De forma diversa do estado desenvolvimentista clássico, os novos Estados desenvolvimentistas preferem apoiar o setor privado do que envolver-se diretamente nas atividades financeiras, de manufatura ou outras atividades econômicas primárias. Mas, de forma diversa ao neoliberalismo, a economia política dos novos estados desenvolvimentistas reconhece que o setor privado pode ter deficiências na orientação ao empreendedor, deficiências de capacidade técnica, ou baixa propensão a assumir os riscos necessários à exploração de novas oportunidades e a manutenção da competitividade em uma economia global aberta. Em razão disso, a intervenção do estado pode ser necessária para o empoderamento do setor privado estimulando o empreendedorismo, dando subsídios à criação de conhecimento, e reduzindo o risco (TRUBEK, 2009, p.30).

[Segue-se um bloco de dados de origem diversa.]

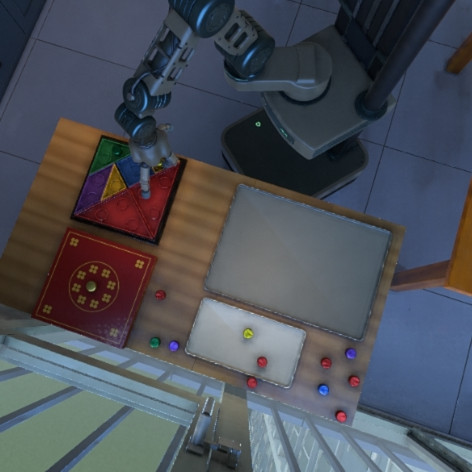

As múltiplas correntes de desenvolvimento mostram a presença de um amálgama entre diversos conceitos de desenvolvimento anteriormente propostos. Em que pese à diversidade de conceitos de desenvolvimento e dos matizes ideológicos que integram estes conceitos, observa-se há diversos pontos comuns entre os conceitos e propostas de desenvolvimento mais recentes:

a) o reconhecimento de que não há uma fórmula única e segura para o desenvolvimento;

b) a necessidade de que o desenvolvimento seja uma resposta às necessidades da sociedade – que, no caso da sociedade brasileira, inclui certamente a redução das desigualdades econômicas e sociais, e a inclusão econômica dos segmentos mais vulneráveis.

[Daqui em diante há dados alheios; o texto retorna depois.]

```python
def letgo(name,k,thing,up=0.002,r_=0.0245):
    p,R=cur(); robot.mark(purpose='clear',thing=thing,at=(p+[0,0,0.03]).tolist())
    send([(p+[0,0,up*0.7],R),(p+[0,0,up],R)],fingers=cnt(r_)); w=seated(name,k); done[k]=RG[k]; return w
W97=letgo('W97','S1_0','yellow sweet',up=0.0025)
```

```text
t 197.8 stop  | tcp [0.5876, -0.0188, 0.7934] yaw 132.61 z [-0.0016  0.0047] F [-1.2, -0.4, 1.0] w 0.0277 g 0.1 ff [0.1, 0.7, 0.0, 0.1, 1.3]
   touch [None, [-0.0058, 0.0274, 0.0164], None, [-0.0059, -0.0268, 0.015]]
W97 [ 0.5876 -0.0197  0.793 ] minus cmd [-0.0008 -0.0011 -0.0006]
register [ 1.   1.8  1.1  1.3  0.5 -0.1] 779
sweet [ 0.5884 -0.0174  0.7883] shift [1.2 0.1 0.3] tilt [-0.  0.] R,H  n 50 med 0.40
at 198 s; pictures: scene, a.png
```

c) o reconhecimento de que, de forma isolada, nem o governo, nem o mercado, são capazes de realizar de forma eficiente e sustentável no longo prazo o desenvolvimento econômico e inclusivo em uma abordagem ampla, e a colaboração entre os setores público e privado é indispensável;

d) o desenvolvimento requer instituições que fomentem o empreendedorismo e a inovação;

e) o desenvolvimento requer a integração em uma economia globalizada;

f) o desenvolvimento econômico inclusivo, impulsionado pela cooperação entre o setor público e o setor privado, requer novas instituições e novos quadros normativos.